Guys, WTFF is the deal with everyone thinking the Bourne movies are any good? We just caught Bourne 2 or whatever on TNT -- where it's played, like, every other hour -- and seriously: they're handsomely mounted and all, but how can any film series be considered good when you can be ten minutes in and have NO FUCKING IDEA which one you're watching? It's like they only had four ideas for scenes in the whole six hours of screentime:
1) Exposition of the plot, generally characterized by earpieces and Bourne going "Do you know what you've done?" or "Do you know what they'd do?" or "Do you know what I've done?" And someone does.
2) Middle-aged people and Julia Stiles going "Where is Bourne?"
3) Hectic, longass, implausibly survived fight and/or car crash
4) The hired killer who says nothing and makes us kind of sad for him says nothing and makes us kind of sad for him
... and that's basically it, over and over and over in that shakycam, gunsteel blue until BAM, cue the Moby. Is that really enough for supposed movie greatness? Frenzied yet burnished interchangability? Fuck that. We hate movies where everyone looks the same and talks the same AND it doesn't matter what's going on AND everyone's a doublecrosser AND it's all supposed to be so serious and worldly but it's actually just vague. Oooh, we're in Moscow; oooh, we're in Tangier; oooh, we're in India -- but there's nothing actually in these movies about Russia, about Morocco, about South Asia. Oooh, we're the CIA; oooh, we're the Russian Secret Police -- but there's nothing there about actual international espionage other than old white guys are douches, you can use a rolled-up magazine in a knife fight, and the CIA looks a lot like CNN headquarters. Does anyone not remember The Pretender?
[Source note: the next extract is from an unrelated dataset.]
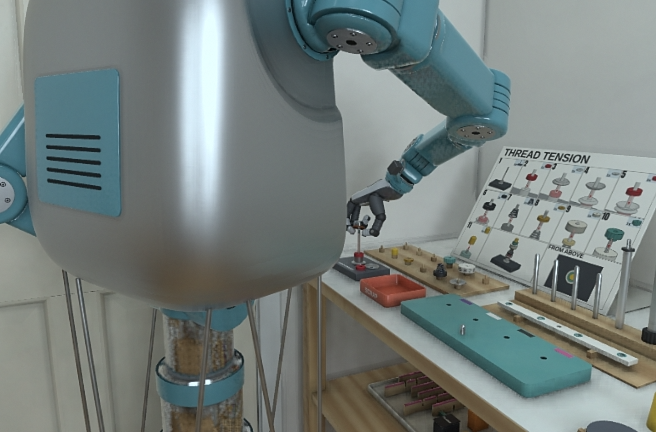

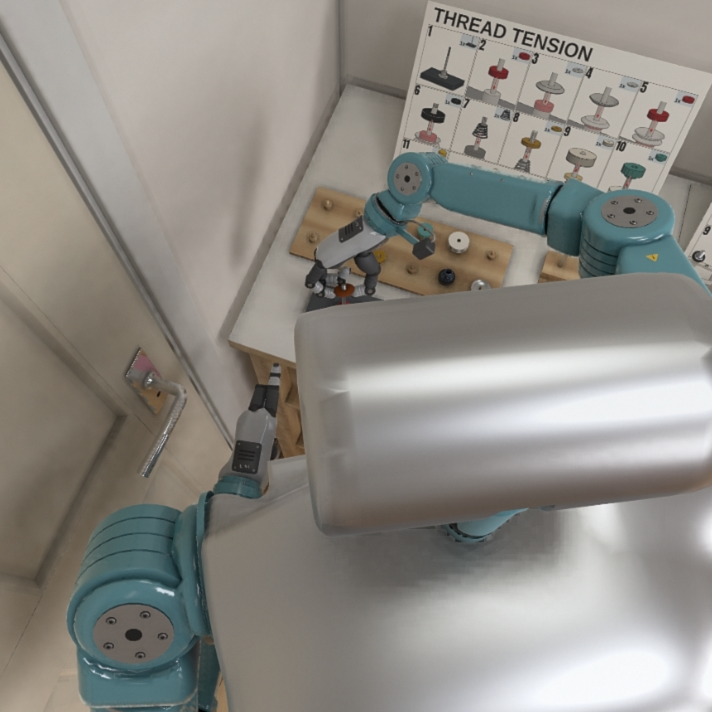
It's the same goddamn thing but with more money and talent and a serious, "realistic" tone that we find as suffocating as we do laughable.
We had high hopes for this series when it first started, in part because we had heard that it was going to be a kind of backpacker-as-spy type thing, which was a great twist on the old tropes and would have been a great post-9/11 character to explore. But then they got rid of the most backpacker-y part of the series at the beginning of Supremacy (no spoiler here), and gave in to the very slick, very shallow, very dumb potentials of the set-up: he's swimming in cash, he stays at the best hotels, he's got all the equipment he ever needs and knows how to get it without being caught, 'cause he never gets caught unless he wants to... Ho hum. It's the Superman problem: if you can't hurt the guy, how can you make us care about him?
More importantly: it's the James Bond problem. We know, the "JB" thing is supposed to be a riff on Commander Bond. Ha ha. Has anyone else noticed that these movies basically are Bond movies as done by Dick Wolf? Law and Order: International Assassin Unit, where the characters barely have any arc, the acting is reserved, and the tone is deathly serious despite the decidedlly TV-level machinations of the plot. "What did you people do to my brain???" Bong bong. Also: blecch.
(And dude, an aside: we don't know where Bourne shops, but since he dresses just like every other young hired gun in the series, you'd think that all those guys could save a lot of time by just offing each other in the black t-shirt aisle. Just a thought.)
By the way, this is not a thing about how much we hate Matt Damon or Paul Greengrass or Tony Gilroy or Doug Limon, because we don't. Frankly, we feel good about Greengrass and Gilroy cashing any paycheck they can, because they're really great filmmakers. (Bloody Sunday, guys; Bloody Freaking Sunday.) We're just officially and peremptorally announcing our boycott of the fourth Bourne enterprise, which is apparently on the way -- which we will only be repealing if it's called The Bourne Condominium and details Jason Bourne's attempt to settle down and buy an apartment with no credit history in the cutthroat world of New York real estate. At least then there'd be something for us to relate to.